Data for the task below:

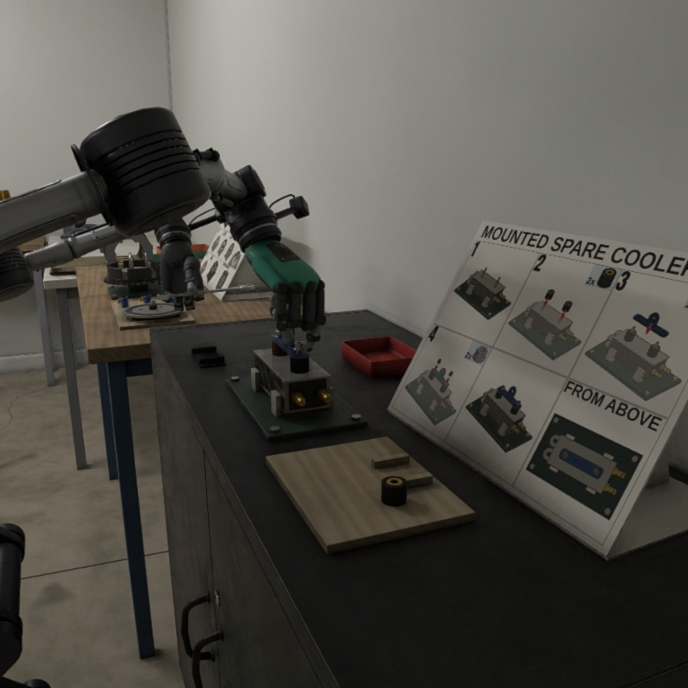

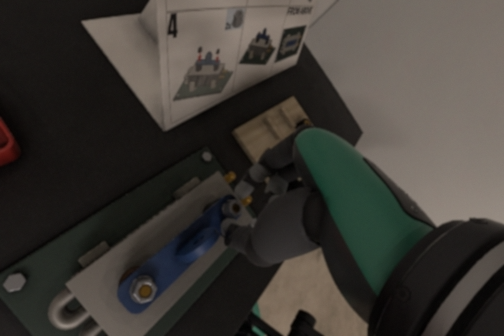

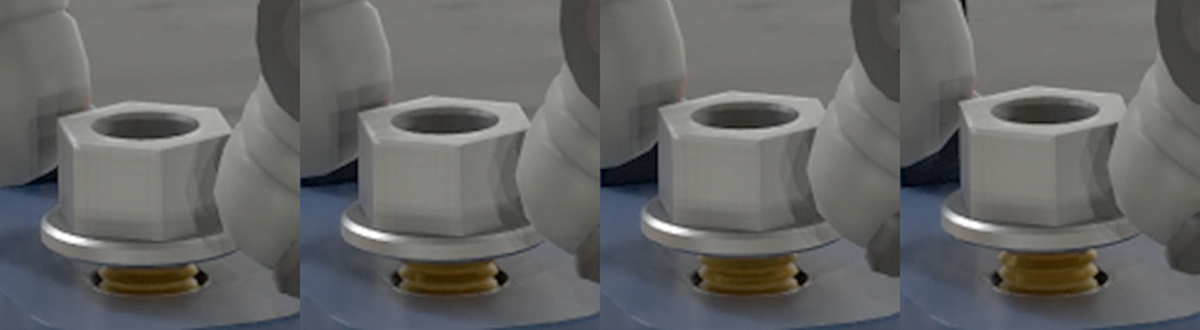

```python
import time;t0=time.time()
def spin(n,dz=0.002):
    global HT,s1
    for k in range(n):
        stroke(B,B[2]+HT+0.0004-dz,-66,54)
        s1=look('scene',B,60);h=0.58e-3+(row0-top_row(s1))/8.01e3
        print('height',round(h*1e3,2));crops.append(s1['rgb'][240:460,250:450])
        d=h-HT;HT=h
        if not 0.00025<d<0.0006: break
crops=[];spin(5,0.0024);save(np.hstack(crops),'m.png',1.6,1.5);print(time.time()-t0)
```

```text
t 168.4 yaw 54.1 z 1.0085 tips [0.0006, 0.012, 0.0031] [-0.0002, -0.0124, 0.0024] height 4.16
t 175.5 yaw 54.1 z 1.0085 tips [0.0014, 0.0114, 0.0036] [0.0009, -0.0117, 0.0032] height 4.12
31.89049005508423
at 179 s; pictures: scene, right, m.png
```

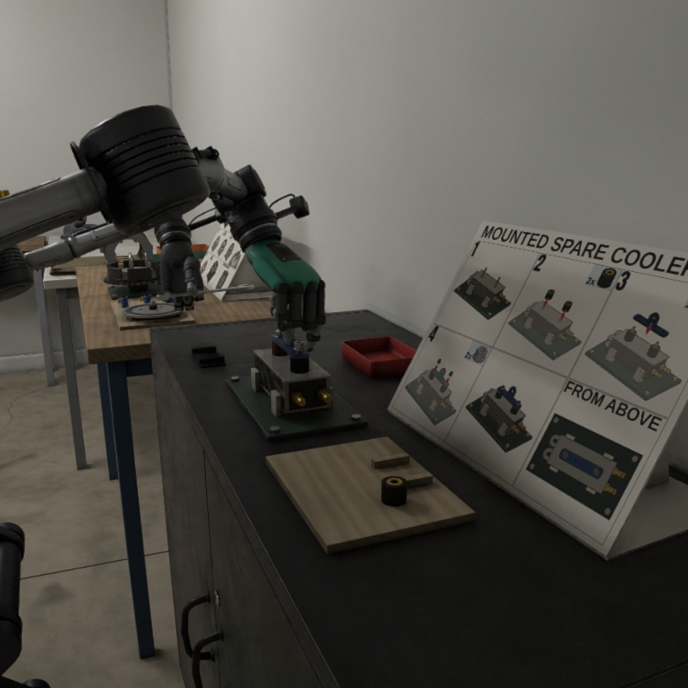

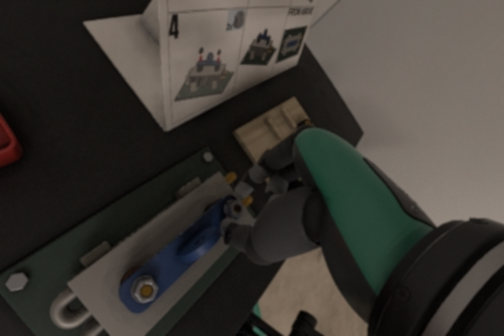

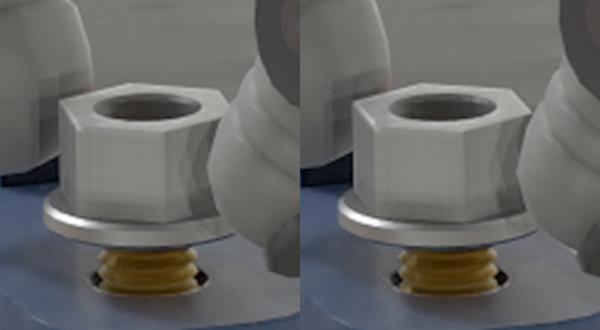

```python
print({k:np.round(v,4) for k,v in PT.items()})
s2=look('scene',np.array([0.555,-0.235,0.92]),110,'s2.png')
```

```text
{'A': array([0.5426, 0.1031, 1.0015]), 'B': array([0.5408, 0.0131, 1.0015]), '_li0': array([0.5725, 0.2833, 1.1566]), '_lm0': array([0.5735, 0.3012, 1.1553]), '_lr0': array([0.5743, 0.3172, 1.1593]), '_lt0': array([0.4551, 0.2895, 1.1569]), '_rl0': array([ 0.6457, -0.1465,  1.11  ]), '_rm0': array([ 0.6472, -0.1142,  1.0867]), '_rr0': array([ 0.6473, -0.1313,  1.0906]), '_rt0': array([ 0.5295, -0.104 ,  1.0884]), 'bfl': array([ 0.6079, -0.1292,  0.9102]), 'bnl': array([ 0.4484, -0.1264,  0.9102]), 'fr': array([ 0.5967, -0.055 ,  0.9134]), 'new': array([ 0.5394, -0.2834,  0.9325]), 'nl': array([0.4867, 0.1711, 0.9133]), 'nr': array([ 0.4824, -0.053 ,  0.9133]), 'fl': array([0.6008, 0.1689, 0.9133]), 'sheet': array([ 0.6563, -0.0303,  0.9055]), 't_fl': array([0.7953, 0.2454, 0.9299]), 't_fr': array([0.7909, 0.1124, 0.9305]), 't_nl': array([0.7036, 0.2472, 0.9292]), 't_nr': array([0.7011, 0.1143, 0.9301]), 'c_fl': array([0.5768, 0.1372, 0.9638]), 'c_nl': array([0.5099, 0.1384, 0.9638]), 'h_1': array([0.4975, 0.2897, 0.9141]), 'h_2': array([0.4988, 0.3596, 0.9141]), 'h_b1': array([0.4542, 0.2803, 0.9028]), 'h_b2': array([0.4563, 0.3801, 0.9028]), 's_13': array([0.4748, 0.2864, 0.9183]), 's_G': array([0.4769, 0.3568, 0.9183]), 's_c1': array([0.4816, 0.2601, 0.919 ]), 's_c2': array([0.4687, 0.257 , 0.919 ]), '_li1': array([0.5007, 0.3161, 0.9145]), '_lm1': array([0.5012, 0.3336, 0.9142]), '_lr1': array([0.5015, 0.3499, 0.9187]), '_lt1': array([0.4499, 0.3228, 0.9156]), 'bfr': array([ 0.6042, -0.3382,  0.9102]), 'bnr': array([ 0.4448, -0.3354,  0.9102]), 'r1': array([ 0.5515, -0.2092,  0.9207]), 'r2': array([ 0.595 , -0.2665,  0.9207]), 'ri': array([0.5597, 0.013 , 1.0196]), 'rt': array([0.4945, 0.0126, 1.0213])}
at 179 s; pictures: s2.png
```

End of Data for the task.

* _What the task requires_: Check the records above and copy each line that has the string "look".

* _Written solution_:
        s1=look('scene',B,60);h=0.58e-3+(row0-top_row(s1))/8.01e3
s2=look('scene',np.array([0.555,-0.235,0.92]),110,'s2.png')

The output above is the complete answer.